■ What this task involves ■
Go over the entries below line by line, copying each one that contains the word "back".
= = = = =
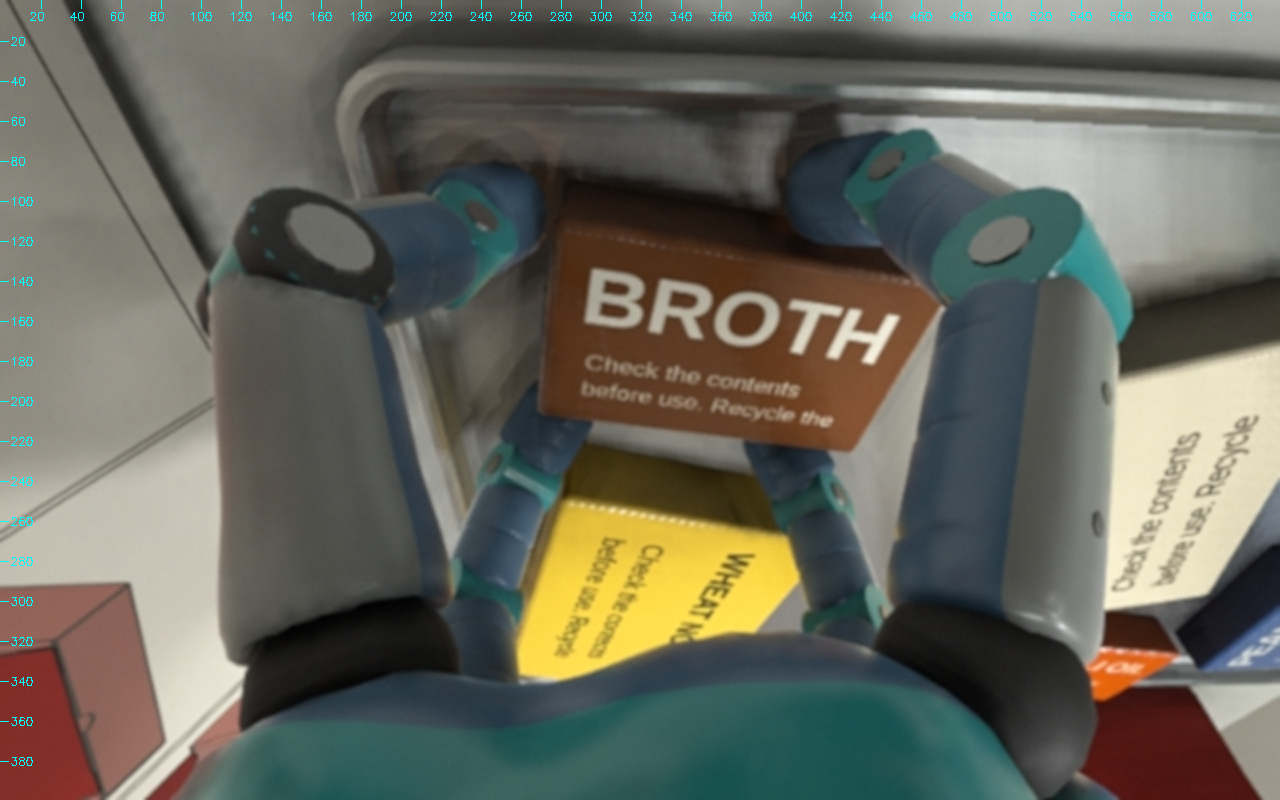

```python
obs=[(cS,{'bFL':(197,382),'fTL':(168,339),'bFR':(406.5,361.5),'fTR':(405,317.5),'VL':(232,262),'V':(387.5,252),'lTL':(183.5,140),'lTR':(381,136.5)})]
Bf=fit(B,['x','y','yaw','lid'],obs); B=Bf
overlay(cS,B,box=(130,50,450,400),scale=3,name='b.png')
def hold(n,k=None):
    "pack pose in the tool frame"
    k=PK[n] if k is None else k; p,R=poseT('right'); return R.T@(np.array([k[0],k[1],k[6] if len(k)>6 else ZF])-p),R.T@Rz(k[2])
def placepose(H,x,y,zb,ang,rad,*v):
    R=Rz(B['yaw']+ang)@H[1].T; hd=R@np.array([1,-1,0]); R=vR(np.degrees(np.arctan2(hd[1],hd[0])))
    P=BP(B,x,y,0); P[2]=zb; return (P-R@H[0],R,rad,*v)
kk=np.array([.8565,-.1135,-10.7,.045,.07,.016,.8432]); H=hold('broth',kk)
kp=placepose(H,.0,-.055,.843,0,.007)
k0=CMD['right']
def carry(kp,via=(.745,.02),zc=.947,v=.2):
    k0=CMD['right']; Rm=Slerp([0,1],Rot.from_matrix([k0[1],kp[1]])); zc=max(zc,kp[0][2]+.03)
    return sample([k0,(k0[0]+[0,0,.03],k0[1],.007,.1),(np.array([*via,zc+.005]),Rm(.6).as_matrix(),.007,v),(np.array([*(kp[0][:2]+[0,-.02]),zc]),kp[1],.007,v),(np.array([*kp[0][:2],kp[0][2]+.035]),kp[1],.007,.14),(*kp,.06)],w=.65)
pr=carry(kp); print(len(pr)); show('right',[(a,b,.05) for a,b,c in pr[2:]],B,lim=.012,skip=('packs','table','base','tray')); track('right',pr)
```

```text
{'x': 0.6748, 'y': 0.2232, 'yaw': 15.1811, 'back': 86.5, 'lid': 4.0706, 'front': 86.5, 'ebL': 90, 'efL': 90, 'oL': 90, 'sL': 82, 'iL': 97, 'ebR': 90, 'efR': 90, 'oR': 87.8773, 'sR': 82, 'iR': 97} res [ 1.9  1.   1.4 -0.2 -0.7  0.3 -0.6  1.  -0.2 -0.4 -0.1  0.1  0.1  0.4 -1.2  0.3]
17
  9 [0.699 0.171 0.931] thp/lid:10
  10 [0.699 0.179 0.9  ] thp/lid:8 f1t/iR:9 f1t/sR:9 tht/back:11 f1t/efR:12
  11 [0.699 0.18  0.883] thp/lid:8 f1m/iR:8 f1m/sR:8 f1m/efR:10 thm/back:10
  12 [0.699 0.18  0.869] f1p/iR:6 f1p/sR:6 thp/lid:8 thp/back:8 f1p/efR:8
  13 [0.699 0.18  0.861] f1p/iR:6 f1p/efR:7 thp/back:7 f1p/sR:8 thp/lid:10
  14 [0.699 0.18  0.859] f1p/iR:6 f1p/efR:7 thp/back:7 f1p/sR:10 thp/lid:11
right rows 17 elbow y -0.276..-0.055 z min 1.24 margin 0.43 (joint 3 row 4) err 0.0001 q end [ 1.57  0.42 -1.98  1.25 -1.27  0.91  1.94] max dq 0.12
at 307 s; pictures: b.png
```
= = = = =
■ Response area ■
{'x': 0.6748, 'y': 0.2232, 'yaw': 15.1811, 'back': 86.5, 'lid': 4.0706, 'front': 86.5, 'ebL': 90, 'efL': 90, 'oL': 90, 'sL': 82, 'iL': 97, 'ebR': 90, 'efR': 90, 'oR': 87.8773, 'sR': 82, 'iR': 97} res [ 1.9  1.   1.4 -0.2 -0.7  0.3 -0.6  1.  -0.2 -0.4 -0.1  0.1  0.1  0.4 -1.2  0.3]
  10 [0.699 0.179 0.9  ] thp/lid:8 f1t/iR:9 f1t/sR:9 tht/back:11 f1t/efR:12
  11 [0.699 0.18  0.883] thp/lid:8 f1m/iR:8 f1m/sR:8 f1m/efR:10 thm/back:10
  12 [0.699 0.18  0.869] f1p/iR:6 f1p/sR:6 thp/lid:8 thp/back:8 f1p/efR:8
  13 [0.699 0.18  0.861] f1p/iR:6 f1p/efR:7 thp/back:7 f1p/sR:8 thp/lid:10
  14 [0.699 0.18  0.859] f1p/iR:6 f1p/efR:7 thp/back:7 f1p/sR:10 thp/lid:11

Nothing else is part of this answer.